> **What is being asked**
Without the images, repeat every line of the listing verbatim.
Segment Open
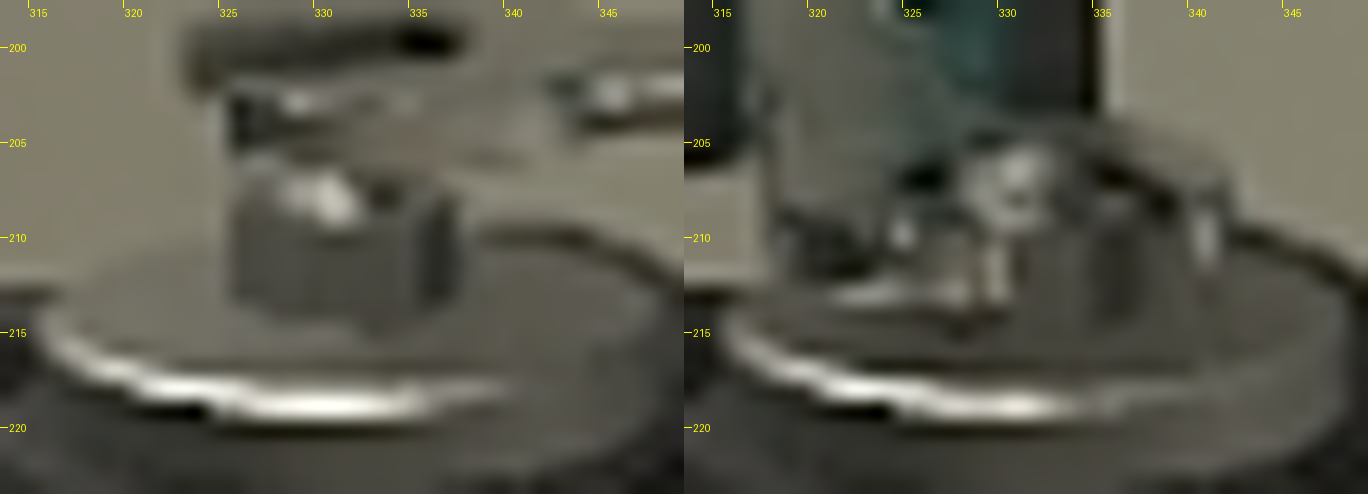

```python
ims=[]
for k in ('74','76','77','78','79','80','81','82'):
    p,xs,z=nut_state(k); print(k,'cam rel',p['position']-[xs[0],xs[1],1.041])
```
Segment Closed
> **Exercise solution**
```python
ims=[]
for k in ('74','76','77','78','79','80','81','82'):
    p,xs,z=nut_state(k); print(k,'cam rel',p['position']-[xs[0],xs[1],1.041])
```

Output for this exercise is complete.